En ce moment, j'ai à ma disposition un Darjeeling de printemps, un thé vert Puits du Dragon, deux thés noirs du
Yunann (un relativement ordinaire pour le matin, un "Colline d'or" de luxe, pur bourgeons, pour les après-midi), un thé noir Panyang "nid doré" (rien que le nom est ravissant), un thé vert aux
algues et à la menthe de chez Kusmi (l'Algothé). Ces savoureuses boissons indo-chinoises finissent cependant par perturber mon sommeil.
Alors aujourd'hui, pour changer, j'ai tenté une expérience bizarre : faire une infusion de feuilles de combava,
pour voir. Le combava (ou kaffir lime ou citrus hystrix... pardon pour ceux qui connaissent tout ça
depuis longtemps) est un agrume utilisé dans la cuisine de l'Asie du sud-est et de l'Océan indien. Ses fruits ressemblent à des citrons verts à l'écorce verruqueuse (pardon pour la terminologie,
mais c'est le premier mot qui m'est venu à l'esprit... et le plus évocateur je crois). On utilise surtout les feuilles, qui sont d'un beau vert luisant et qui dégagent un parfum intense et
caractéristique (entre autres dans les currys thaïlandais).

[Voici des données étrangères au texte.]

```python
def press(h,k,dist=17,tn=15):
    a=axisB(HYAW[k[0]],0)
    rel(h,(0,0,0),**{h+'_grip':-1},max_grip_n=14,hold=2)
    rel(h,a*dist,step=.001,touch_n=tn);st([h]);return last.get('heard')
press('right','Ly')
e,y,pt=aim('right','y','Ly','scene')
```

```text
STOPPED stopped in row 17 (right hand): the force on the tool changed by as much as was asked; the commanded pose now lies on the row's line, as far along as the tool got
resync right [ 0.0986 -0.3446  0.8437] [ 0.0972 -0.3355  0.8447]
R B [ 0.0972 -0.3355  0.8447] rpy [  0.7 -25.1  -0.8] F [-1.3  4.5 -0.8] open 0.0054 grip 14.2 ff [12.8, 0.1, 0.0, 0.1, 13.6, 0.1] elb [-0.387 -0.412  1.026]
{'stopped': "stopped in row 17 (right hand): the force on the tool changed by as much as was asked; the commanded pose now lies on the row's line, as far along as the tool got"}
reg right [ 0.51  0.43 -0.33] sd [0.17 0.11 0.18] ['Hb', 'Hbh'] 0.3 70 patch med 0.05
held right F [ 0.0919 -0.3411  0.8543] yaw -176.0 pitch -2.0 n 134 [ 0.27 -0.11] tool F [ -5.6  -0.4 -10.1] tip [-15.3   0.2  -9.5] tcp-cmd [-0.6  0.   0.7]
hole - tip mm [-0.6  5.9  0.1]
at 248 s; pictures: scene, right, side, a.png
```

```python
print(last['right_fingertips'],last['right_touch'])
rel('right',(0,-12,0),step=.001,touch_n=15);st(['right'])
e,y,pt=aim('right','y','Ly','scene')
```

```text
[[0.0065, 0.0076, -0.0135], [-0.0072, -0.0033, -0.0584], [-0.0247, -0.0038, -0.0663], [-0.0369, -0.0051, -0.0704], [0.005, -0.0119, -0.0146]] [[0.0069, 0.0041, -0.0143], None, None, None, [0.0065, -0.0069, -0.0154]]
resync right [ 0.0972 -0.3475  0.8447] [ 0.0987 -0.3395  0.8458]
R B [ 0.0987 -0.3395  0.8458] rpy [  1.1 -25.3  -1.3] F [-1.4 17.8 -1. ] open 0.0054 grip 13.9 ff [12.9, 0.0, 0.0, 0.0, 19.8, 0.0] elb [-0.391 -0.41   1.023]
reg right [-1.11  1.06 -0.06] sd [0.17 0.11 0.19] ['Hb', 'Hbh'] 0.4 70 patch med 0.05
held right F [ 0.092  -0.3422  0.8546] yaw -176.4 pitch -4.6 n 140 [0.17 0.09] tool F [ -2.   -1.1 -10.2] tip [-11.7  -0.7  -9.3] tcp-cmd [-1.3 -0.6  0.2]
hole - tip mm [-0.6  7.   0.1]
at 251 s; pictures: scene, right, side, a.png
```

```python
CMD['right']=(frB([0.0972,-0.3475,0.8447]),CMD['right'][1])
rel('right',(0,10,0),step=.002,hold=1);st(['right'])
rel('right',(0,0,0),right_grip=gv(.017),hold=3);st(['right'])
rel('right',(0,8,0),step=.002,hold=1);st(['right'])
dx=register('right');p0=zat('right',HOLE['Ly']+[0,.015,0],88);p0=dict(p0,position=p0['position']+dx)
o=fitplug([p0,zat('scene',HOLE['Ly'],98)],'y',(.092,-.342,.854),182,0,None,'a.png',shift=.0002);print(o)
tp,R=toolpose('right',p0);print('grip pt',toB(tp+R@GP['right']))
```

photo : http://www.aromatiques.com/fichesculture/combava.html
J'ignore quelles sont les vertus médicinales du combava en infusion, et à vrai dire je m'en fiche. Je voulais
savoir quel goût cela aurait. Je craignais surtout que cela donne une boisson amère ou âpre. Rien de tel ! C'est dé-li-cieux ! Si vous n'avez jamais essayé et qu'il vous reste des feuilles de
combava dans le congélateur, ne vous privez pas d'essayer à l'occasion. J'ai pris 6 feuilles pour 25
cl d'eau environ. Cela donne une boisson d'un vert très pâle, extrêmement parfumée mais sans la
moindre agressivité. Au premier abord cela rappelle la citronnelle, mais avec une longueur en bouche, des notes chaudes et poivrées incomparables. On peut faire réinfuser les feuiles au moins une fois, la saveur reste intacte. Je vais trouver la traditionnelle citronnelle des dîners dakarois bien fade après cela...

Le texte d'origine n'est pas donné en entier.